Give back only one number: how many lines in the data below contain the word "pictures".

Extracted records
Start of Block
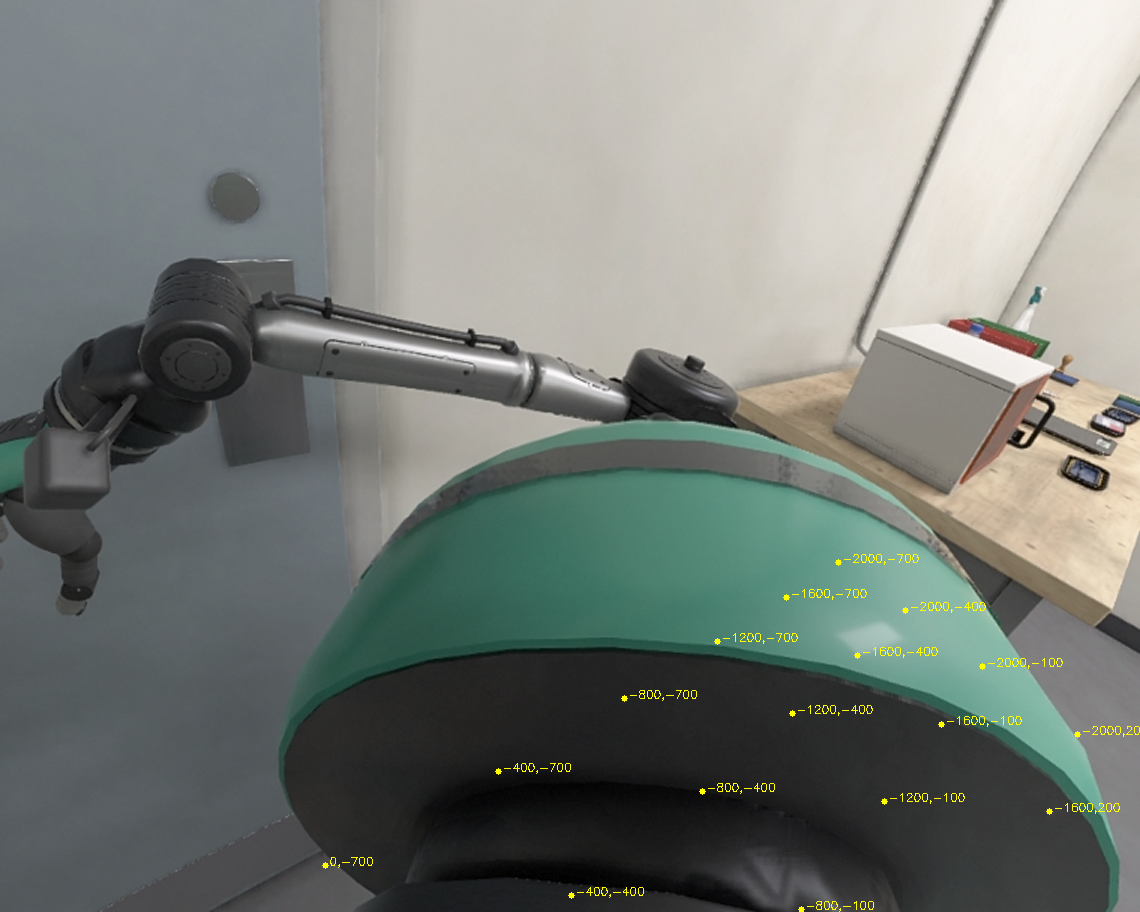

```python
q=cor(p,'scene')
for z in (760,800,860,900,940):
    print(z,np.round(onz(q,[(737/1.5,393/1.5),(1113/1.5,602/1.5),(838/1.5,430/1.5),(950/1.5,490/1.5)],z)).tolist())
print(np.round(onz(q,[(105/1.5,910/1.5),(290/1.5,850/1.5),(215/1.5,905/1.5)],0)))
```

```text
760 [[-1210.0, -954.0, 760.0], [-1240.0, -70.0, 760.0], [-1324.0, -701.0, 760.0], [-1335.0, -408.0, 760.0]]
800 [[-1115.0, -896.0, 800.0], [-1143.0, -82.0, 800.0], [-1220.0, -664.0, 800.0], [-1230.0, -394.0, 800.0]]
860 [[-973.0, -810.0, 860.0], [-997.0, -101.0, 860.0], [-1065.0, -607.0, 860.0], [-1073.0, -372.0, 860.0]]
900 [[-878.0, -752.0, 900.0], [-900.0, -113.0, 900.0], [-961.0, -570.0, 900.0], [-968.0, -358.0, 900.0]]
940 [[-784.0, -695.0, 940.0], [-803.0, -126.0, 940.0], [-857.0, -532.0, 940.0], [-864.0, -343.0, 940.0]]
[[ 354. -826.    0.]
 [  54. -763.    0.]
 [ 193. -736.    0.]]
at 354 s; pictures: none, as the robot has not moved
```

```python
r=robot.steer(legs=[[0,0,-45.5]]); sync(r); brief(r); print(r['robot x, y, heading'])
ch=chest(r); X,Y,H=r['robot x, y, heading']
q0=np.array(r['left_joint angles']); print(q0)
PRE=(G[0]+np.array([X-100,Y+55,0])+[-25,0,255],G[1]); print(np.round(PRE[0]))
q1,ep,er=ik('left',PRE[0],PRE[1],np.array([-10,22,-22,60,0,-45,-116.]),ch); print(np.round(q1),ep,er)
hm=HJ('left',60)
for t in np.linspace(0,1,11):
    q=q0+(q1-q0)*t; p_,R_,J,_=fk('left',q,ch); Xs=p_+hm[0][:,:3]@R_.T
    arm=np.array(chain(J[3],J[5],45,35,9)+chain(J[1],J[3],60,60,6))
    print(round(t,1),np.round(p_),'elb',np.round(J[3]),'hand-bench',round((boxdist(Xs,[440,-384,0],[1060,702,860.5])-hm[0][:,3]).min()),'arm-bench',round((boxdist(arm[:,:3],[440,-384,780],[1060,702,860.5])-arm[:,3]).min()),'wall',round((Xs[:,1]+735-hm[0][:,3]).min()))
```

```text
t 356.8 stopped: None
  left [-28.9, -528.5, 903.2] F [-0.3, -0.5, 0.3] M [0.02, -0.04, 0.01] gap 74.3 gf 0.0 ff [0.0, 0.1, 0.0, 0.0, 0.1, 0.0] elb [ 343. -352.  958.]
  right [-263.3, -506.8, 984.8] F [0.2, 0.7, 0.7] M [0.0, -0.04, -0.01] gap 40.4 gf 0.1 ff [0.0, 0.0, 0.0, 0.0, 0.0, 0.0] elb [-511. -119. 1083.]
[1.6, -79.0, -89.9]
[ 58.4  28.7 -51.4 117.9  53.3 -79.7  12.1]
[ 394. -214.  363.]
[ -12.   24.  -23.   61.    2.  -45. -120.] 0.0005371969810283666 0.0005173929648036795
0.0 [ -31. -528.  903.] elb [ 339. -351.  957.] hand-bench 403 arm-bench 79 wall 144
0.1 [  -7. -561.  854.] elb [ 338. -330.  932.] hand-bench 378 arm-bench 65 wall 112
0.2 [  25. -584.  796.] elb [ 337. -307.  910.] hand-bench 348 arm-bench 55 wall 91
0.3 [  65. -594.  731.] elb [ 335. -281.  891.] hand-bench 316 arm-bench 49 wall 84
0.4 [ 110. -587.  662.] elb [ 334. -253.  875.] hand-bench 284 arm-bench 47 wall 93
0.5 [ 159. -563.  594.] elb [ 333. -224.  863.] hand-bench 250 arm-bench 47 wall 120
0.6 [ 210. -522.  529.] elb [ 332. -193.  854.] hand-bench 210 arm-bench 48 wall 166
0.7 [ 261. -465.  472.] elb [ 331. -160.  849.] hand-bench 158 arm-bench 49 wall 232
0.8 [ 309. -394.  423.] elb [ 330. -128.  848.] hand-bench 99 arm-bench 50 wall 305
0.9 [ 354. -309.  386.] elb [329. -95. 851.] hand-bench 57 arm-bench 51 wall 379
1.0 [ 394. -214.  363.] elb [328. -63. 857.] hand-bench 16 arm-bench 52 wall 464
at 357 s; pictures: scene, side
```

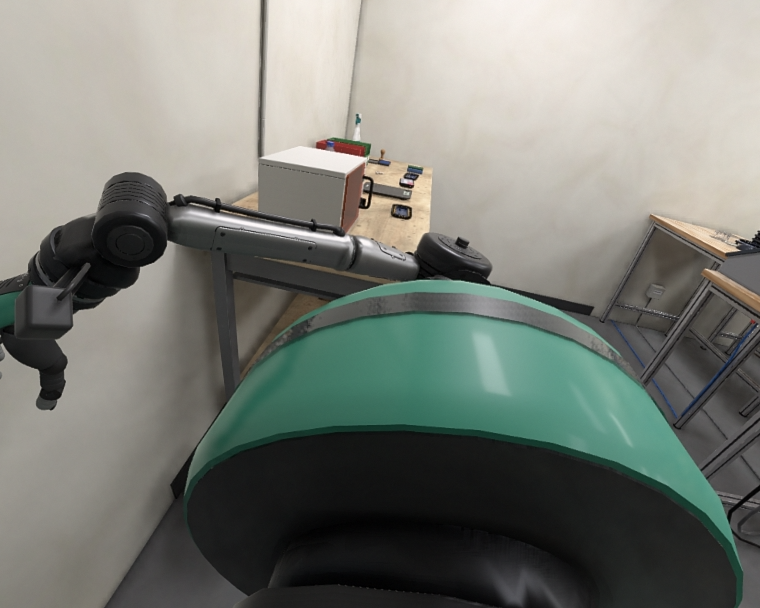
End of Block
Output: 2